Oceanico Developments' research found four in 10 Britons are planning to buy abroad, and that three quarters of these plan to rent out the property while they are not there.
Spain is the most popular destination for the would-be property owner, followed by France, the US, Italy and Portugal.
Financial industry sources express some caution, though, about first-time buyers ploughing their money overseas.
Ray Boulger, senior manager at brokers Charcol, advised against a such a decision for first-time buyers, on the grounds that if they were trying to buy in the UK at a later date the debt on their foreign property might deter mortgage lenders.
Even if young people - dispirited at the cost of homes where they want to live - are aspiring to own foreign properties, Mr Boulger said the reality might deter them once they had done the research.
"It requires a bigger deposit - say 15 to 20% ... and legal costs. Most first-time buyers are not in the game," Mr Boulger said.
Another industry source also expressed caution. "A first-time buyer wants a home they can live in. A property abroad is an investment," the source said.
The plans being laid out by Mr Prescott today are aimed at people looking to live in the home they buy. As well as promising more affordable starter homes, the deputy prime minister is to extend choice-based letting - based on a scheme in Sheffield - that allows council tenants to rent new properties based on a form of market shopping rather than an obscure, points-based analysis of need determined by council housing officials.
In a scheme first unveiled at the Labour party conference, Mr Prescott wants to make more homes affordable to the poor by allowing tenants to own the bricks and mortar while the freehold remains held by the government.
In a compromise with Alan Milburn, the party's election coordinator, Mr Prescott has also agreed a scheme that will allow tenants to buy stakes in the value of their housing association homes.

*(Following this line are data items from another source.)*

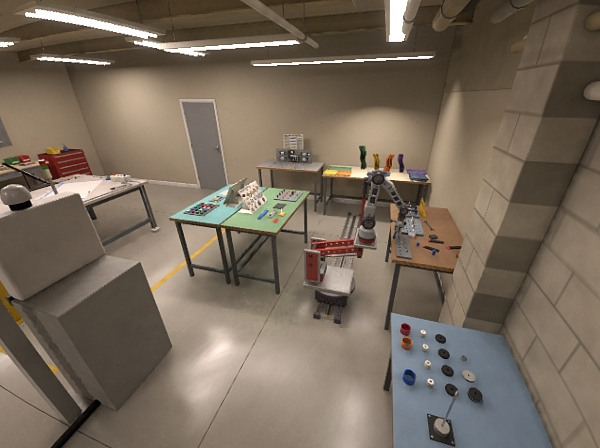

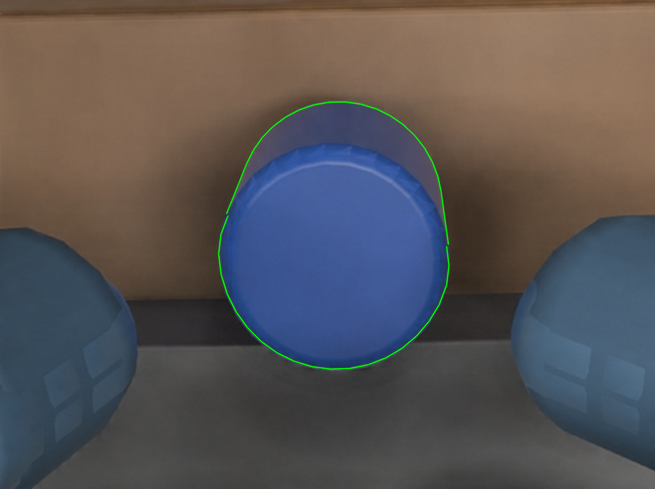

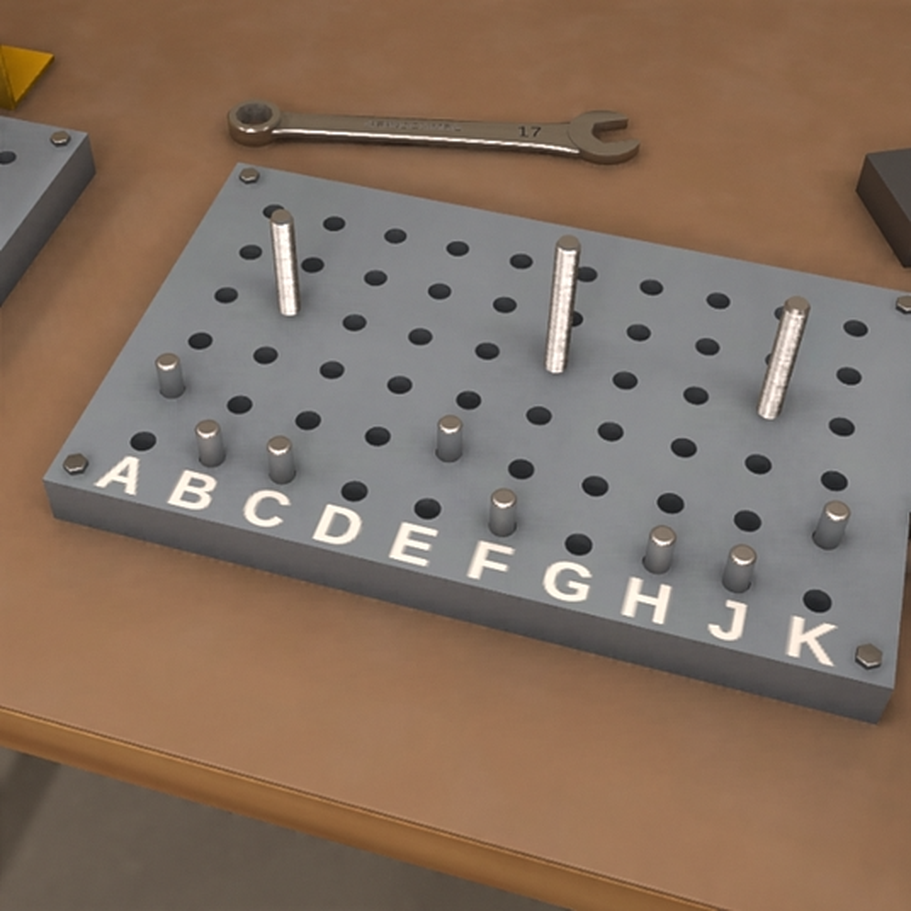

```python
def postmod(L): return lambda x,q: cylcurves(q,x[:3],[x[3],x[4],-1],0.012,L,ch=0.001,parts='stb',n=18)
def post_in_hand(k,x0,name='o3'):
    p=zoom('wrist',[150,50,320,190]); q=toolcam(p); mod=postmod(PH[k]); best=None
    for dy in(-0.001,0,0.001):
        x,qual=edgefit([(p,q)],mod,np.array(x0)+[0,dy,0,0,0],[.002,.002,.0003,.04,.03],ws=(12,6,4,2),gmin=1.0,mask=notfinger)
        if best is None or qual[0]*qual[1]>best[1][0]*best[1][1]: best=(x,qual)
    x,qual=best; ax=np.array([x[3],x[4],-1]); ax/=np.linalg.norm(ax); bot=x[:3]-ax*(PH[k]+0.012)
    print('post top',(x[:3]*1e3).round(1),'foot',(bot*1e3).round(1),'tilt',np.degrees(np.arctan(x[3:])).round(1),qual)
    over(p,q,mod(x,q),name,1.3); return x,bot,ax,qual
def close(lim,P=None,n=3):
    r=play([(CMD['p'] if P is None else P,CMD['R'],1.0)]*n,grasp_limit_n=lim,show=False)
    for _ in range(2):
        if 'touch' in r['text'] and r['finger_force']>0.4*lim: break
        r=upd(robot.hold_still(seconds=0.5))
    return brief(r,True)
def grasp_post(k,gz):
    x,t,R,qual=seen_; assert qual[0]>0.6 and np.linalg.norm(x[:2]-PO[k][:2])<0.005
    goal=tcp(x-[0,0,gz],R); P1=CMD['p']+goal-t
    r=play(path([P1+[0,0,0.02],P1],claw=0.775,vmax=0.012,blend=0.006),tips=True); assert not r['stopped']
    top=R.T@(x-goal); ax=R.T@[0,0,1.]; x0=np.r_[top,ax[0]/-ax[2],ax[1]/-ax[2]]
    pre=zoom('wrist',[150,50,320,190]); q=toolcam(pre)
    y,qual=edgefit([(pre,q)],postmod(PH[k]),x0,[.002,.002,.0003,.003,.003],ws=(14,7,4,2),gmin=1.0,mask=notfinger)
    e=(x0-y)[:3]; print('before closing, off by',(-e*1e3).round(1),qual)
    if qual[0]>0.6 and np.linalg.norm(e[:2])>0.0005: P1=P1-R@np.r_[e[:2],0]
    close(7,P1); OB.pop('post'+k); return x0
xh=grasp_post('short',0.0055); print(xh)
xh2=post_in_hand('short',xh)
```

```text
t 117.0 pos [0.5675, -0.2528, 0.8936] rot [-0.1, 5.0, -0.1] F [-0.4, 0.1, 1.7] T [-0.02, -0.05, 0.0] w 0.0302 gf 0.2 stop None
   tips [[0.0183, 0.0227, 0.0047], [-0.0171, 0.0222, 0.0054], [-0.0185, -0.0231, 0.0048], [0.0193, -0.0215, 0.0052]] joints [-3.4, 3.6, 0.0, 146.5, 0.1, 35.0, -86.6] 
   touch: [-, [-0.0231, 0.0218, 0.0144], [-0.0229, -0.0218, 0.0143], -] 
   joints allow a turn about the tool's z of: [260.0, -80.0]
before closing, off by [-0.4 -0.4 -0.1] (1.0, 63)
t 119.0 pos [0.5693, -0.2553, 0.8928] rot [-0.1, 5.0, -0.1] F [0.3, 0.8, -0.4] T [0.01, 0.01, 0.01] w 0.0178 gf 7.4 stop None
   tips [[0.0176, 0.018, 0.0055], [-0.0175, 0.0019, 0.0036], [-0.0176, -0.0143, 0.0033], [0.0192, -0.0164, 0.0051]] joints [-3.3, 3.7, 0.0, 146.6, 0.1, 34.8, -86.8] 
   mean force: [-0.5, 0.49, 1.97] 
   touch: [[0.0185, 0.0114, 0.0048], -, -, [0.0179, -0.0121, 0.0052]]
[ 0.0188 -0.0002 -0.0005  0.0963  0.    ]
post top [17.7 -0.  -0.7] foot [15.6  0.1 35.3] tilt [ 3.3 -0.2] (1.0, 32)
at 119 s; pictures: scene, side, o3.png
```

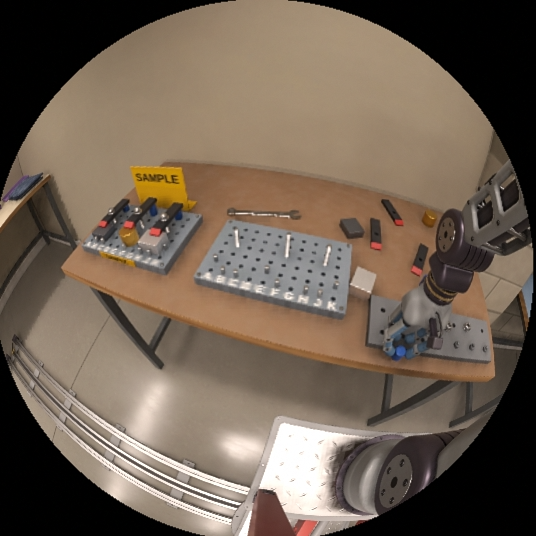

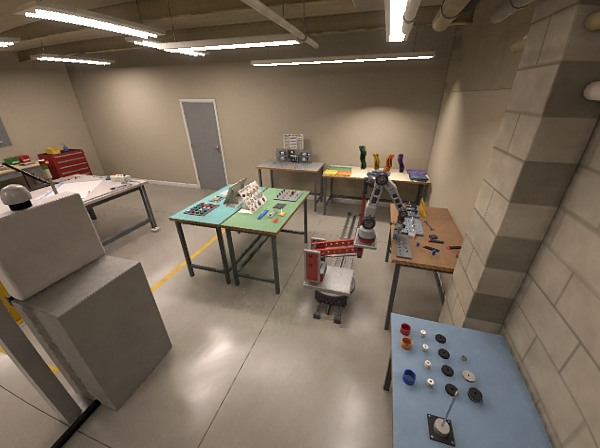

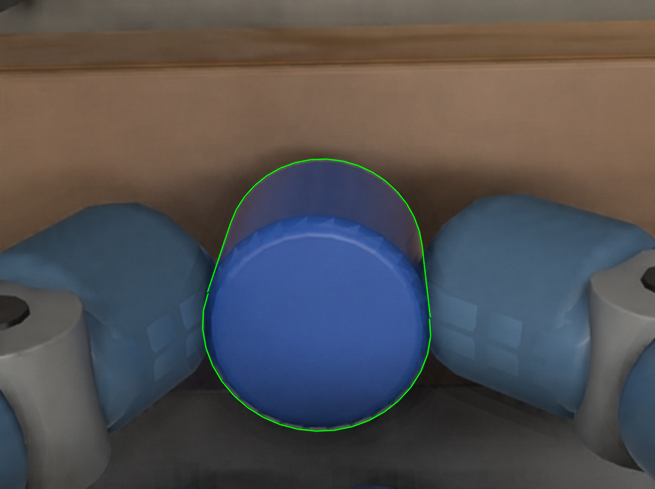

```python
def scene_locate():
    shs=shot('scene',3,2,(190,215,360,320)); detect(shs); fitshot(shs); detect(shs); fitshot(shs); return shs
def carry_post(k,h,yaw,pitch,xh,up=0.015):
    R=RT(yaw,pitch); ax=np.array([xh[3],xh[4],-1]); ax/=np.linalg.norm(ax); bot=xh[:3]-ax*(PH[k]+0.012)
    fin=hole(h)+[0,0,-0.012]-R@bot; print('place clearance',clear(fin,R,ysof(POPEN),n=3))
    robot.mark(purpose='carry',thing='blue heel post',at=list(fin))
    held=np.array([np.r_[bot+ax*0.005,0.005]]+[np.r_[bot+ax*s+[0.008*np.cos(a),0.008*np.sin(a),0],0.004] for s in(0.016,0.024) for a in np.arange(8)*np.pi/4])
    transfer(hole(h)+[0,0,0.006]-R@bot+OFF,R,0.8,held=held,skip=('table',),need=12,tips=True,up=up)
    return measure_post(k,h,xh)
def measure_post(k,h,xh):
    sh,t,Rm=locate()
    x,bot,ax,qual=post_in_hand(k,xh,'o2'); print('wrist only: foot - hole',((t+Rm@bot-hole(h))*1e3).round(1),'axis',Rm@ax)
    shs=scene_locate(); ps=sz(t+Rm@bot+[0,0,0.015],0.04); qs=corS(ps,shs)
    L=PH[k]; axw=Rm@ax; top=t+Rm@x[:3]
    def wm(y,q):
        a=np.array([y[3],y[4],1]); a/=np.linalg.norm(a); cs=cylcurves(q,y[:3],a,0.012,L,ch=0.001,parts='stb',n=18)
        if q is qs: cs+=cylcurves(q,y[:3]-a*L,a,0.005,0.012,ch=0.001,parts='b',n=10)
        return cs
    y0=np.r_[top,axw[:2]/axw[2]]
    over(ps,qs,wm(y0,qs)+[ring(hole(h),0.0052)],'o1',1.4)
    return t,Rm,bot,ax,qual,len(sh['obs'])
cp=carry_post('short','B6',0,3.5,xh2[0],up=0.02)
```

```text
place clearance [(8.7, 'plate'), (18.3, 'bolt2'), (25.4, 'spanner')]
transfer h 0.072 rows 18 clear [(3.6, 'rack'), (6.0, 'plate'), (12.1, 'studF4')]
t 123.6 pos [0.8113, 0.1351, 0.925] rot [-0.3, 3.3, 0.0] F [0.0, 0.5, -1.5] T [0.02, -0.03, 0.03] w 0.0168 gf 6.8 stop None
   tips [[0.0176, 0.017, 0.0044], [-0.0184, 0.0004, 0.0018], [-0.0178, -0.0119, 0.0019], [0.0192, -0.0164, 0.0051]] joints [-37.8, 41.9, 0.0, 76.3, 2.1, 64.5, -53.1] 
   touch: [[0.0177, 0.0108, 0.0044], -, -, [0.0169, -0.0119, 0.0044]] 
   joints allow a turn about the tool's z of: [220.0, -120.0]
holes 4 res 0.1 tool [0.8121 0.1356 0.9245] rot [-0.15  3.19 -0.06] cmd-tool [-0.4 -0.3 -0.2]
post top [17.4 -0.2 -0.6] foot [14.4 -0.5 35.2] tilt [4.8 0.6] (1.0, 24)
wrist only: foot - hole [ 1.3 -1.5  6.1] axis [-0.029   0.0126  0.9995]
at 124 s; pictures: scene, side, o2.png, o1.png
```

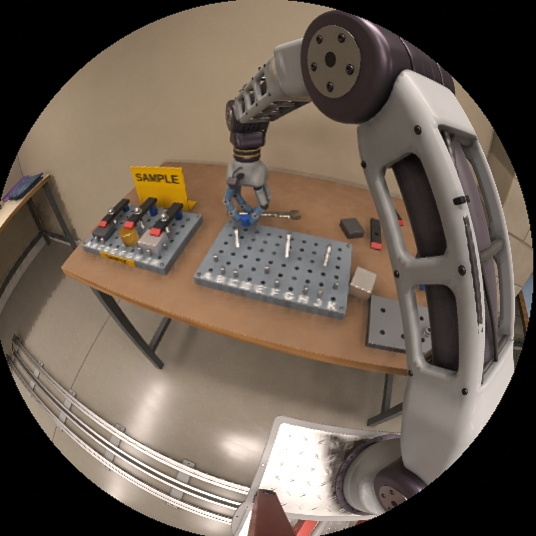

They may be allowed to buy their homes outright on certain conditions, but they will also be required to offer to sell the home back to the housing association if they wanted to move on. Mr Prescott was worried that the loss of houses to private ownership would worsen the shortage of social housing
He curbed council tenants' right to buy in 2003 by reducing maximum discounts in certain areas from £38,000 to £16,000. In a speech to a Labour conference at the weekend, Tony Blair referred to extending the right, saying Labour had ushered in 1.5 million more homeowners, but more dreamed of owning their own homes.